One would have to have a heart of stone not to be moved by the terrible fate of Danielle Shefi. She was only five. But if at least two dozen Palestinians dead in Jenin was not a massacre, how should we describe the four Israelis dead at the Adora settlement? Well, the official Israeli army spokesman, Major Avner Foxman, said of the Adora killings: “For me, now I know what is a massacre. This is a massacre.” The Canadian
National Post
referred to the Palestinian assault as being “barbarous,” a word it never used about the killing of Palestinian civilians. I don't like the mathematics here.

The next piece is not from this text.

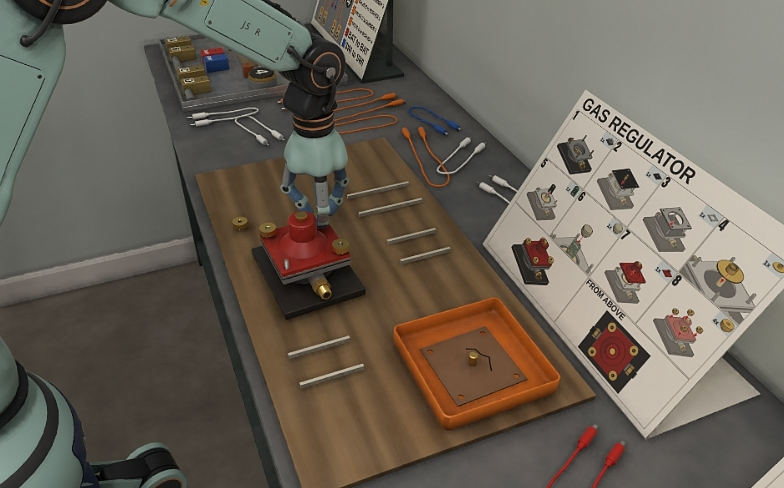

Four dead Israelis, including two armed settlers, is a massacre. I'll accept this. But twenty-four Palestinian civilians killed, including a nurse and a paraplegic, is not a massacre. (I am obviously leaving aside the thirty or so armed Palestinians who were also killed in Jenin.) What does this mean? What does it tell us about journalism, about my profession? Does the definition of a bloodbath now depend on the religion or the race of the civilian dead to be qualified as a massacre? No, I didn't call the Jenin killings a massacre. But I should have done.